Heffelman v. Otsego Water-power Co.

78 Mich. 121 | Mich. | 1889

Lead Opinion

Campbell, J.

Plaintiff sued defendant for overflowing his land. It appeared that in 1866, in consequence of a dispute concerning flowage, an arbitration was had which resulted in an agreement whereby, in consideration of $75, a 99-years’ privilege was granted defendant to raise the water, according to the following terms:

The arbitrators have caused a survey to be made, and marks to be made by the county surveyor, which said marks are to designate the height to which the said water-power company, or their successors and representatives, are to raise the dam across the Kalamazoo river, and which marks are as follows: The first mark is at a point 30 and ll-lff inches above the height of the dam, and on the south side of the buttonwood tree 6 inches in diameter, 17 rods and 12 links south, and 14 links west, of the £ post on the north line of section 23, in said township and range. The second mark, 26-i inches above the dam, on a buttonwood stub 5 inches in diameter, south, 28 degrees west, from the first mark, and between the river and race. The third mark is on a level with the top of the dam or slash-boards, on an elm tree about 12 inches in diameter, and stands south, 50 degrees 10 minutes west, from the first mark, and between the race and river, — all as made and designated by Ira Chichester, county surveyor, September 3, 1866; and for a more particular description thereof reference is had to said record by said surveyor in his office, and in the register’s office of the county.”

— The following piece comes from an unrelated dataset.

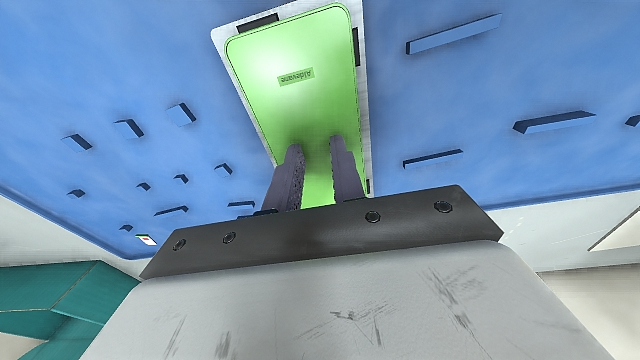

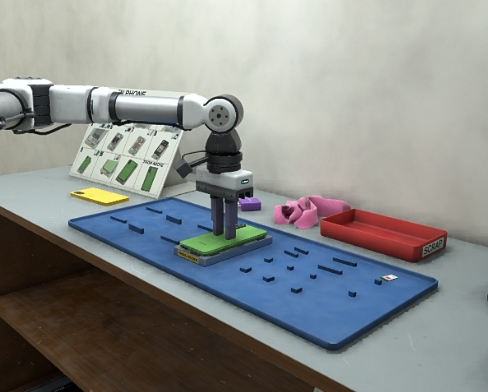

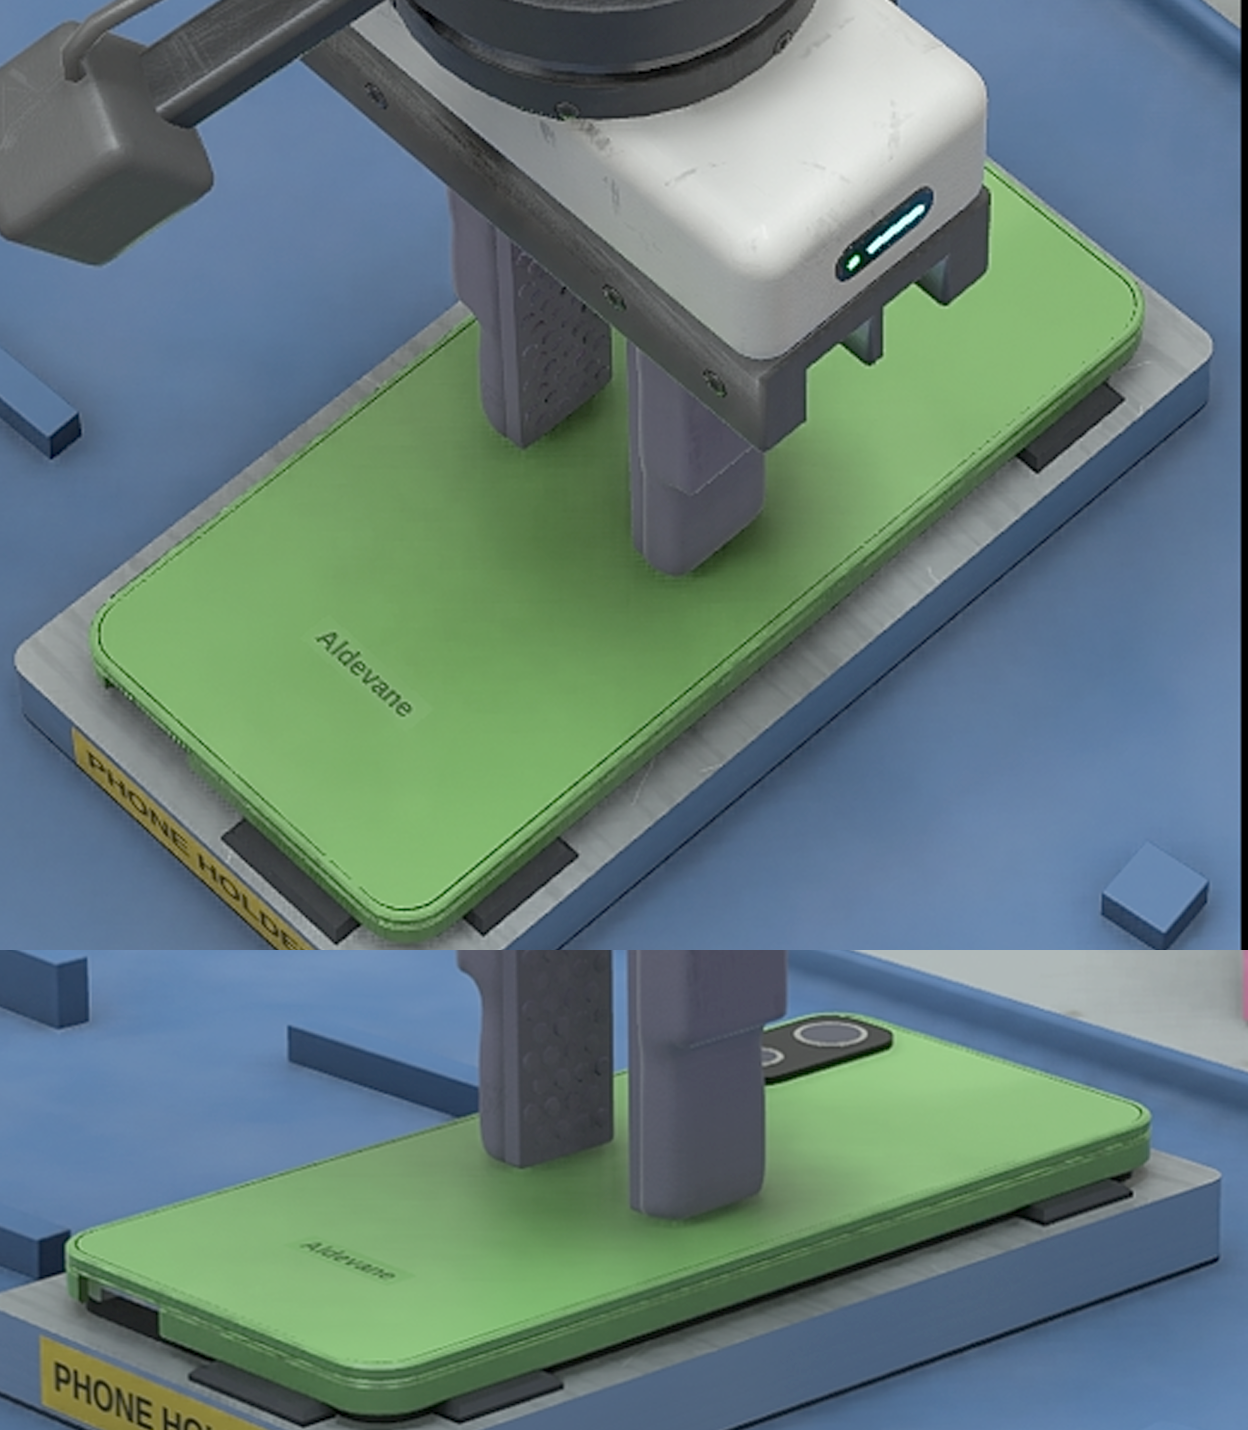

The buttonwood tree is the only land-mark left. The only contention of any consequence is whether the mark on that tree is the mark of the water-level agreed upon, or 30 and 11-16 inches above it. Defendant claims the deed cannot be explained aliunde, and that the true mark is at the stipulated water-level, and not above it.

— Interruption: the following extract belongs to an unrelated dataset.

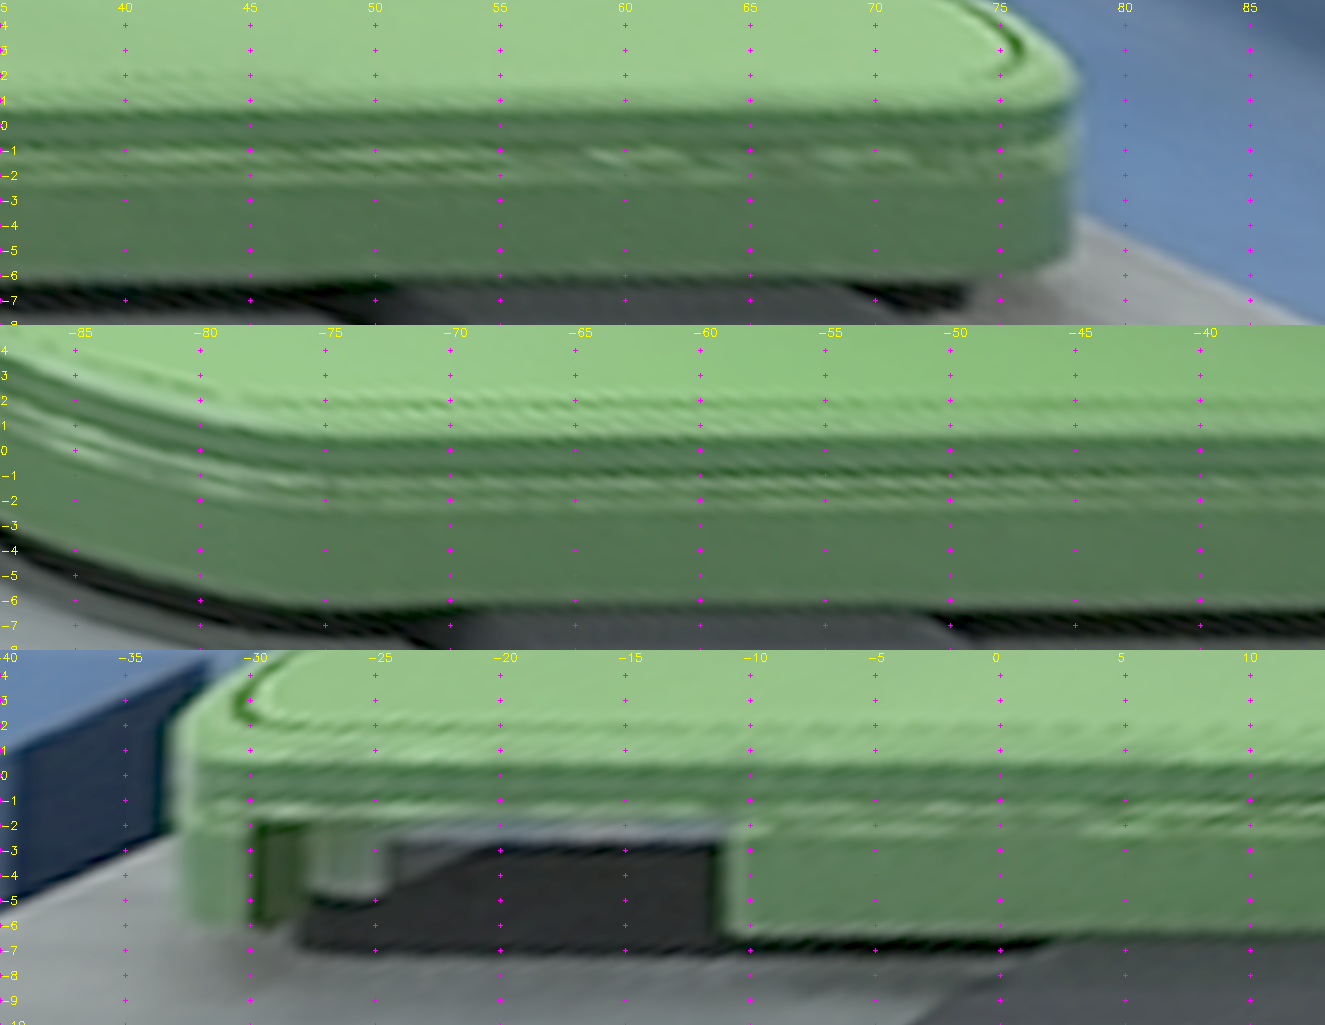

The Chichester survey is lost, but secondary evidence was let in, which seems to us to comply with all the legal rules for its admission. That survey very distinctly *123indicates, and the finding establishes, that the witness marks on the buttonwood tree, and stump were meant to be above the water-line to the extent named, and the elm-tree mark to be on, a level with it.

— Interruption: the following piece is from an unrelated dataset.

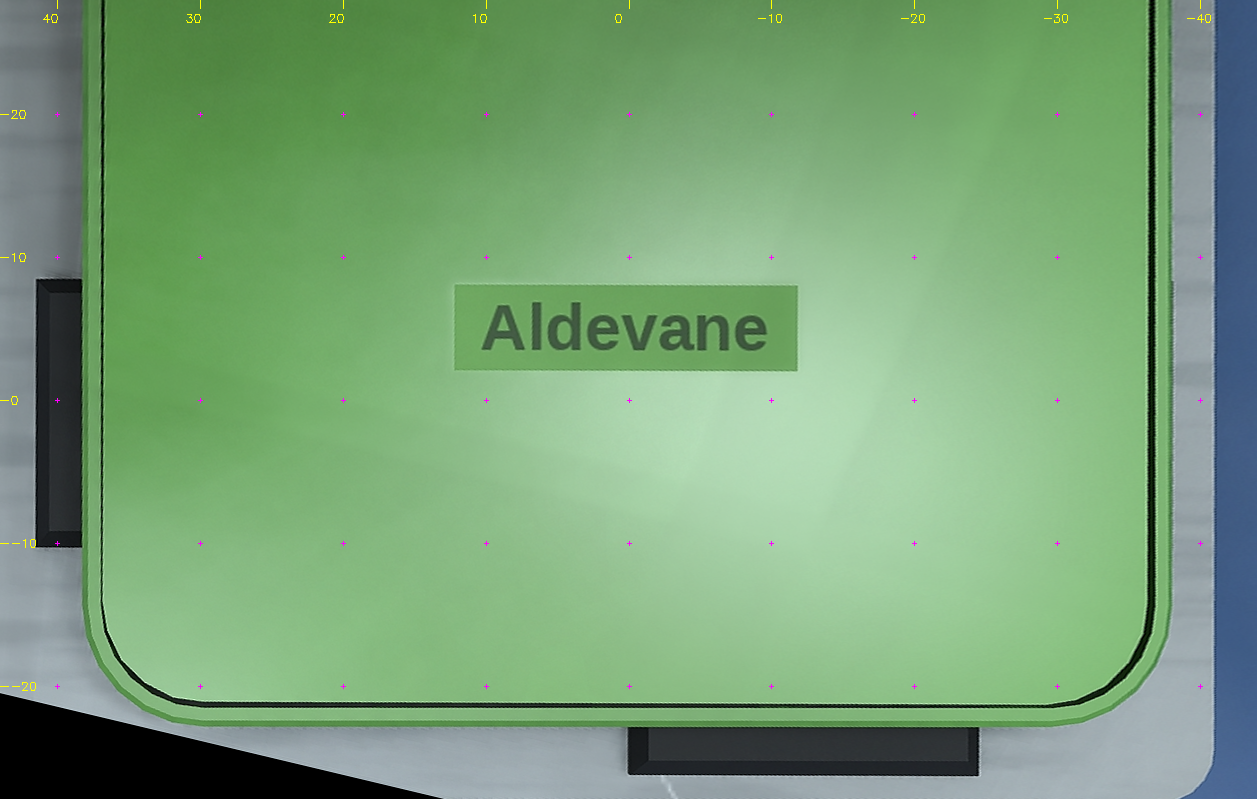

As this survey is referred to in the deed for greater certainty, it legally formed a part of it, and both should be construed together

But we see no ambiguity in the deed. No two of the tree marks are on the same level. If the buttonwood-tree mark should govern, the water would cover the stump mark, and rise two feet and a half above the elm mark. And if the buttonwood-tree mark should stand as the level, it would be surrounded by water up to that height, and not visible unless at lower water. It is certain that water could not at the same time be" at two different levels on the different sides of the stream, and no one would place land-marks where they could be of no possible practical use.

The deed could not be made worse by the introduction of testimony conforming to it, and defendant, even if the secondary evidence was incomplete, could not complain of an immaterial error.

The, judgment below conformed to the agreement, and must be affirmed, with costs.

Sherwood, O. J., Champlin and Morse, JJ., concurred. Long, J., did not sit.





Rehearing

In this case a rehearing was granted at the January term, 1890, and the following opinion was filed, February 30, 1890:

Campbell, J.

A rehearing of this case was allowed to defendant upon a claim that some matters in the record had been misapprehended. On a re-argument, we have found no reason to change the views expressed *124in our former opinion, that defendants were not entitled to raise the water up to the marks on the buttonwood tree and stub mentioned in their grant or lease of the right of power, but, on the contrary, that the marks referred to in the lease were established as points or levels from which to measure downward, the number of inches specified, to the point or line beyond which the water could not be raised.

The judgment below will therefore stand affirmed, with costs of both hearings in this Court.

Champlin, C. J., Morse and Grant, JJ., concurred. Long, J., did not sit.